If China does decelerate well below 7% in 2015, an oil price target in the $30 to $40 range is completely realistic.
Based on data compiled from quarterly reports, for the year ending March 31, 2014, cash from operations for 127 major oil and natural gas companies totaled $568 billion, and major uses of cash totaled $677 billion, a difference of almost $110 billion.
To fill this $110 billion hole that they’d dug in just one year, these 127 oil and gas companies went out and increased their net debt by $106 billion. But that wasn’t enough. To raise more cash, they also sold $73 billion in assets. It left them with more cash (borrowed cash, that is) on the balance sheet than before, which pleased analysts, and it left them with a pile of additional debt and fewer assets to generate revenues with in order to service this debt.
It has been going on for years. During each of the last three years, the gap was over $100 billion.

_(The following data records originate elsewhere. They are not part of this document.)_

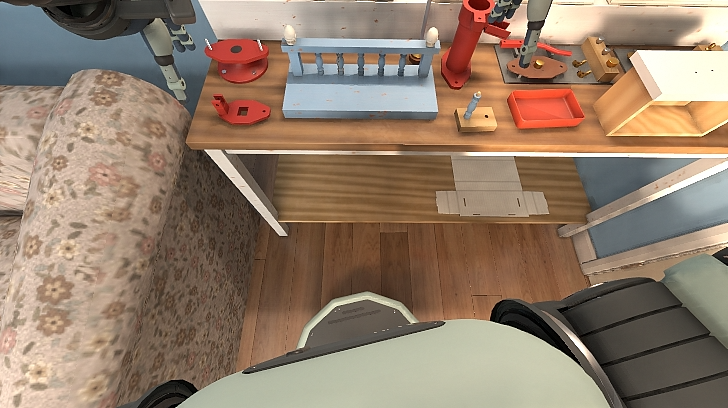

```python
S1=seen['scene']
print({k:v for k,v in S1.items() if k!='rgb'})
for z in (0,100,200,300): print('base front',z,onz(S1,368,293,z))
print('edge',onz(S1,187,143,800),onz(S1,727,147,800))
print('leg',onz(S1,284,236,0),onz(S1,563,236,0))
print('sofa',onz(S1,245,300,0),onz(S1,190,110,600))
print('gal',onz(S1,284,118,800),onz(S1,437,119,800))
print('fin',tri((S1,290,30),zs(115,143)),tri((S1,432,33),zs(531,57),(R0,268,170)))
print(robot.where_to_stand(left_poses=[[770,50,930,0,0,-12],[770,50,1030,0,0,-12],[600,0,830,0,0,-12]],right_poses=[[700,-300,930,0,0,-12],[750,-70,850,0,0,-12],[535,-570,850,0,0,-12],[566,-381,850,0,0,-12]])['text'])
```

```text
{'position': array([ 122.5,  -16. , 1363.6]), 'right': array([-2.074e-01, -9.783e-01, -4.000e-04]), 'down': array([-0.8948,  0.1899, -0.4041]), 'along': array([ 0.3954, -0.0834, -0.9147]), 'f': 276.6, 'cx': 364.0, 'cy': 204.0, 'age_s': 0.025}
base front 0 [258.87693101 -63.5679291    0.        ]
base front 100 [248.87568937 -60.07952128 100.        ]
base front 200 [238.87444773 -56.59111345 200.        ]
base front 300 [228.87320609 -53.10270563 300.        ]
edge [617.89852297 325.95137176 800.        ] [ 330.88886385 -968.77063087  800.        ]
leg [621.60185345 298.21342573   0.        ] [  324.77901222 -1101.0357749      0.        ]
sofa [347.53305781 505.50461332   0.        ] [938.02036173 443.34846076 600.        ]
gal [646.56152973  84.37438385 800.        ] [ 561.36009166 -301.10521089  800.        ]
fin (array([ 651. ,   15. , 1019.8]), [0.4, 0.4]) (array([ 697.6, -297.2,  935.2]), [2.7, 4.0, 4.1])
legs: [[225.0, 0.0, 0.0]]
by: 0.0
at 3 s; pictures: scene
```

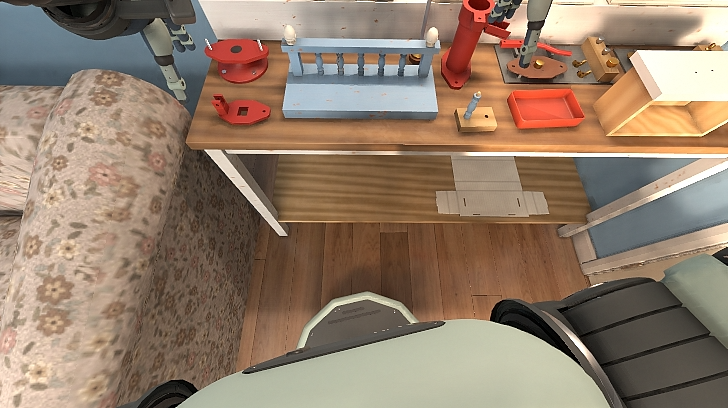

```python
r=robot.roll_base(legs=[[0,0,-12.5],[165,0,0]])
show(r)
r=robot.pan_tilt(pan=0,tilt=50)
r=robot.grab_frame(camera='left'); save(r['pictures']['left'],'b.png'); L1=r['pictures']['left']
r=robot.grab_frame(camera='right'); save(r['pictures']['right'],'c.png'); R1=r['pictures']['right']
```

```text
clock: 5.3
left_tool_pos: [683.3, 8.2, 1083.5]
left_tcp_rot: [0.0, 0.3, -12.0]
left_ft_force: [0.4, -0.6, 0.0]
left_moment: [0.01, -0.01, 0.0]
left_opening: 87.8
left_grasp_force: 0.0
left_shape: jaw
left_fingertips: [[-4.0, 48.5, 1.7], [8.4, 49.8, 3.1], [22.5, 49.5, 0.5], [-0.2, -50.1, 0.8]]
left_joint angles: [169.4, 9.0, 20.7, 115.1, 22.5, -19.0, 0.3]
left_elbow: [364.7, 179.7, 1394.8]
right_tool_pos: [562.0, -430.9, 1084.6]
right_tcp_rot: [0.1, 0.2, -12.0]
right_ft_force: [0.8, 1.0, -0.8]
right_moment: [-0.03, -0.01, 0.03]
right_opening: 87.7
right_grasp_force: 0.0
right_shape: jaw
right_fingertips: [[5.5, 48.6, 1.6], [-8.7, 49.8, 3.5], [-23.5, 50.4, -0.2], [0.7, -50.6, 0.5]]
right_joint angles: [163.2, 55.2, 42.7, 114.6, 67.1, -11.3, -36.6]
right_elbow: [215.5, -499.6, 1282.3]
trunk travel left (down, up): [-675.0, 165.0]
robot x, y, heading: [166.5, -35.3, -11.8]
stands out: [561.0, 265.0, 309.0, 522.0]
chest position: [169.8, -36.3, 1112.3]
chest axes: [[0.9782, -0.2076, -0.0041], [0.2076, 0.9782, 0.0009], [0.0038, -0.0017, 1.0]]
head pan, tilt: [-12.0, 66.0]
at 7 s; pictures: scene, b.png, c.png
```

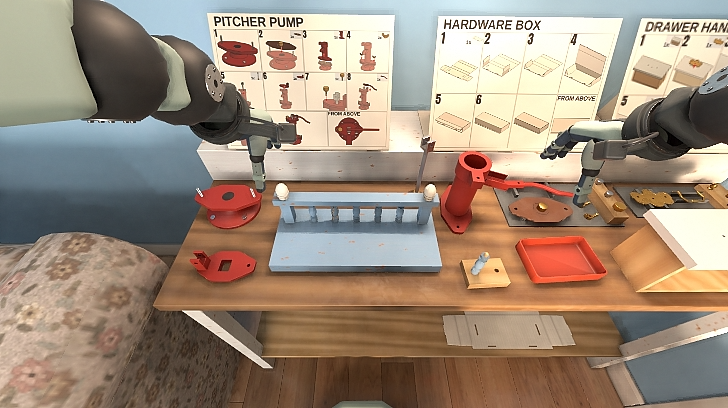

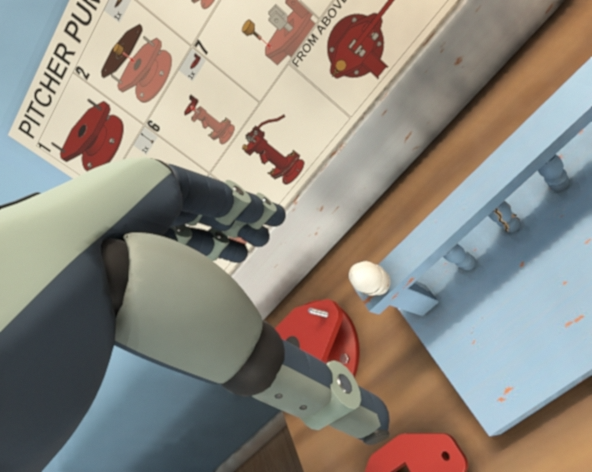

All the stimulus, all $50 trillion or so globally, has been thrown into the fire, and look at where we are. There’s nothing left, and there won’t be another $50 trillion. Sure, stock markets set records. But who cares with oil at $40?
Calling for more QE, from Japan and/or Europe or even grandma Yellen, is either entirely useless or will work only to prop up stock markets for a very short time. Diminishing returns.
The one word that comes to mind here is bloodbath. Well, unless China miraculously recovers. But who believes in that?
http://www.zerohedge.com/news/2014-11-24/who%E2%80%99s-ready-30-oil
Mat, I saw you wrote something about Uruguay I didn’t understood.
I believe Africa and Oceania are the only continents nuke free, but I could be wrong
Yes, I was wrong; if we look at countries with nuclear power:
http://en.wikipedia.org/wiki/Nuclear_power_by_country
And cross-reference with prevailing winds and ocean currents, we can see that pretty much all of the habitable regions of the Earth will be exposed if there is a total collapse.